As far as yeast bread goes, this one is a snap. Compared to some that require starters, overnight proofing, 3 rising sessions, etc., this bread is about as low maintenance as they come. I love how great every imperfection looks and that it fits just about perfectly on my pizza stone. The recipe is from Williams Sonoma Baking Cookbook (with only a few modifications). They always seem to come through with great recipes for simple and delicious food.
1 pkg quick rise yeast
1 1/4 cup lukewarm water
2 T. Olive oil, plus extra for brushing
2 t. table salt
3- 3 1/2 Cups unbleached bread flour
course sea salt for sprinkling
In the bowl of an electric mixer, dissolve yeast in the water. Stir in oil and salt. Gradually stir in 3 cups flour until dough holds its shape. Knead (by hand or with dough hook) until smooth and elastic (about 10 min, or 6 with hook).
Form the dough into a ball and place in a clean, greased bowl, turning to coat on all sides. Cover and let rise in a warm place until doubled (60 min).

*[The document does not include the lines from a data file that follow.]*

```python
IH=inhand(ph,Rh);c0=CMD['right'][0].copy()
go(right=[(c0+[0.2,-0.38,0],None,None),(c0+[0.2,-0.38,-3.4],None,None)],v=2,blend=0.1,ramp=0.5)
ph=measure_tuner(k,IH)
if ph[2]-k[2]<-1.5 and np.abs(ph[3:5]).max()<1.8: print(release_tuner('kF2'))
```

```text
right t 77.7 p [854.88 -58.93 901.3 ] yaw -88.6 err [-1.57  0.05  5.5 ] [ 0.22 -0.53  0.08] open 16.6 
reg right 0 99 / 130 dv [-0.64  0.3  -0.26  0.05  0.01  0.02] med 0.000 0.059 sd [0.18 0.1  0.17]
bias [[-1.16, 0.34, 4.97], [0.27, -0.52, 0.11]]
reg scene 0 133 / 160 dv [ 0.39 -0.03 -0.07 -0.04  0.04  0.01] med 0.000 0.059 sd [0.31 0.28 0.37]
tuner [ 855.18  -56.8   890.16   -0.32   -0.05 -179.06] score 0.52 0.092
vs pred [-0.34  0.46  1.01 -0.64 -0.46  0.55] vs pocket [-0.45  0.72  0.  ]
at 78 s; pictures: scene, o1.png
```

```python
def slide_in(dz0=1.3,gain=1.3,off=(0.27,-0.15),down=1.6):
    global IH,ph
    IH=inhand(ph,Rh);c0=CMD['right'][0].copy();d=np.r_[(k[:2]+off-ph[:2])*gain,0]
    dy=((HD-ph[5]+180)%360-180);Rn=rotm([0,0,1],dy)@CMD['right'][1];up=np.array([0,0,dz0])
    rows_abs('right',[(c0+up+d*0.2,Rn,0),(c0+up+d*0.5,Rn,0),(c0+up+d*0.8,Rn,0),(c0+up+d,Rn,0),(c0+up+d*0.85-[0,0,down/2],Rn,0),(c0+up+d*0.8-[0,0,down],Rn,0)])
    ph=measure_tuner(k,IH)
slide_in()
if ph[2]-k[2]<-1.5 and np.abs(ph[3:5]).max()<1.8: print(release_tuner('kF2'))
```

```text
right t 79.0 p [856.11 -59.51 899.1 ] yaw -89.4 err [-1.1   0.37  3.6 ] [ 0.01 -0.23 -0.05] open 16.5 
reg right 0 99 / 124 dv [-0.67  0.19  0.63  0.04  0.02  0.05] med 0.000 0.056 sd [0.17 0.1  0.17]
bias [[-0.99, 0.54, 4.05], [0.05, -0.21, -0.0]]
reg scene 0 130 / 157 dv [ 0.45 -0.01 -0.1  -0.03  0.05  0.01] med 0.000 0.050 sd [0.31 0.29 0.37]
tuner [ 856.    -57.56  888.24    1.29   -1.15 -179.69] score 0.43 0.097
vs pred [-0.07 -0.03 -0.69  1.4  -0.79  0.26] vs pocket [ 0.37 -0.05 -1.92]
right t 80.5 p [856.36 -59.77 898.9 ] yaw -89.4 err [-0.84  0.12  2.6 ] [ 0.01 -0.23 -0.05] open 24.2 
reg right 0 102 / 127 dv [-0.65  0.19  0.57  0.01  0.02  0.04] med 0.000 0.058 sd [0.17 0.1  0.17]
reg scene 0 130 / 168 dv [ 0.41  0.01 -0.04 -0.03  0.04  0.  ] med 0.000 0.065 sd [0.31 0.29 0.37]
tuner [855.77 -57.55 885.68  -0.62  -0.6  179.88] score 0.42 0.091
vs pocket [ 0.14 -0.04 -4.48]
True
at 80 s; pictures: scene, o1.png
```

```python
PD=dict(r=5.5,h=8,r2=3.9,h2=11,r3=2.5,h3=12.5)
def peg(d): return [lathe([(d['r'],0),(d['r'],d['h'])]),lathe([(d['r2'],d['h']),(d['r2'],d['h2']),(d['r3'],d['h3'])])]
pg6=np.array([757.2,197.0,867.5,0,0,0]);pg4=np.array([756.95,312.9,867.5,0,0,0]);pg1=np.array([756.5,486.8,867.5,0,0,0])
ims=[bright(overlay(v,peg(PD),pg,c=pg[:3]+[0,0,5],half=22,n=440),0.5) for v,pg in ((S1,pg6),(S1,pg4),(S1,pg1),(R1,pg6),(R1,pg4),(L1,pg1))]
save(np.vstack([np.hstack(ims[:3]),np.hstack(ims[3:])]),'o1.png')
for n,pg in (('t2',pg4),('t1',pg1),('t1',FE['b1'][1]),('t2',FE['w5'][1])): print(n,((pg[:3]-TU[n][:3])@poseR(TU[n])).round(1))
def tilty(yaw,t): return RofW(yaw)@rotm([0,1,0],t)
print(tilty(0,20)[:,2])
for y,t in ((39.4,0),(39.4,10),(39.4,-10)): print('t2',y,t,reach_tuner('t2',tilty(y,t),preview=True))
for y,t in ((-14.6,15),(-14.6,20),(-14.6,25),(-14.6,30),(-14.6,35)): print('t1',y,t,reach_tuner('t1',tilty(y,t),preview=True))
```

Using oil, grease large baking sheet or pizza stone. Turn out dough onto a floured surface and press flat. Again form a ball. Place on prepared sheet or stone and let rest 5 min. Using your fingers, stretch out the dough until it covers the bottom of the pan. Cover with a clean kitchen towel and let rise until puffy, about 35 min. Preheat oven to 400F.
Using fingertips, make dimples in the dough. Brush the surface with oil and sprinkle with sea salt (I also like to add dried rosemary)
Bake until golden brown (15-20 min), brushing with oil half way through the baking and again at the end.